Komitmen tersebut disampaikan Dody usai bertemu Sekretaris Daerah Provinsi (Sekdaprov) Jatim, Adhy Karyono di Surabaya. Dalam pertemuan tersebut, Dody menyebut ada sejumlah isu krusial yang dibahas untuk diperkuat dukungan dari pemerintah pusat.
“Salah satunya Kali Lamong. Itu tadi disampaikan, nanti akan kita support. Ada beberapa lokasi lain juga yang akan kita dukung,” ujar Dody, Selasa (10/2/2026).
Terkait Kali Lamong yang kerap menjadi langganan banjir, Dody menjelaskan Kementerian PU akan melakukan langkah struktural berupa normalisasi sungai serta pembangunan pintu air. Penanganan ini akan dikolaborasikan dengan Balai Besar Wilayah Sungai (BBWS) Bengawan Solo karena berkaitan langsung dengan sistem aliran sungai.
“Nanti ada pintu air, normalisasi sungai. Harapannya, saat debit air tinggi, pintu air bisa dibuka untuk mengalirkan ke Bengawan Solo,” katanya. Ia memastikan koordinasi teknis akan segera dilakukan antara kepala balai dan dinas terkait di Jatim untuk merumuskan detail pelaksanaan di lapangan.
Selain banjir, persoalan kemacetan di Surabaya juga menjadi perhatian.

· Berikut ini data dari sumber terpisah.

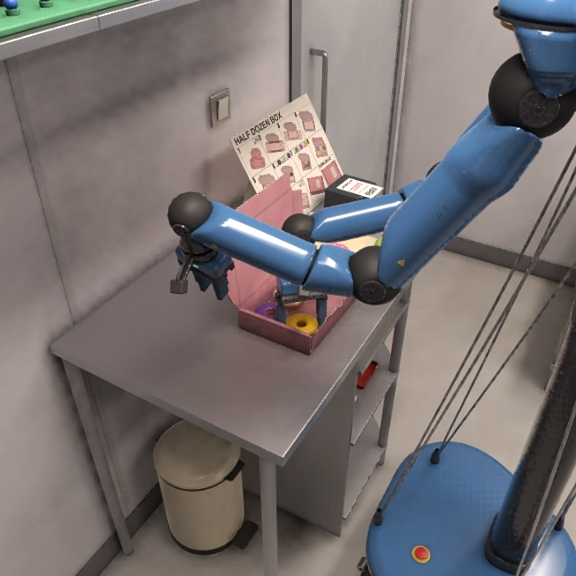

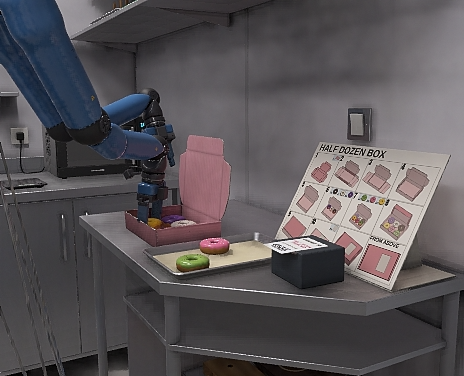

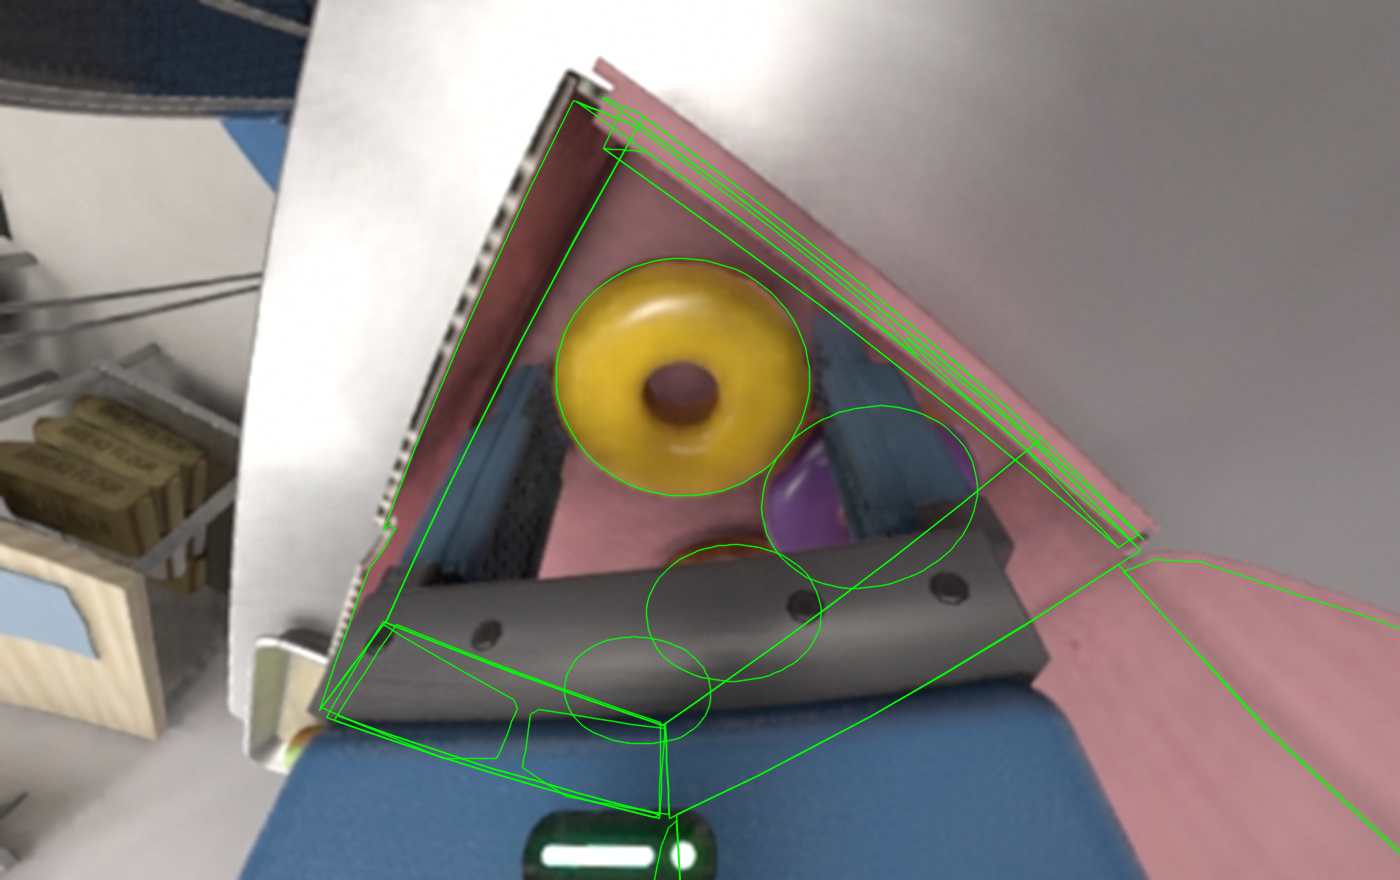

Salah satunya di kawasan Bundaran Dolog–Taman Pelangi yang direncanakan dibangun flyover. Dody menyebut proyek tersebut tinggal menunggu penyempurnaan desain teknis atau detail engineering design (DED). “Kita upayakan secepat-cepatnya. Tinggal finalisasi DED, desainnya disusun bersama agar sesuai dengan lingkungan dan karakter Jawa Timur,” kata Dody.
Dody juga menyinggung progres pembangunan Tol Prosiwangi. Ia menargetkan ruas tol tersebut dapat diselesaikan secara bertahap hingga tahun 2028. “Harapan saya 2028 selesai, sementara sampai Situbondo dulu,” pungkasnya.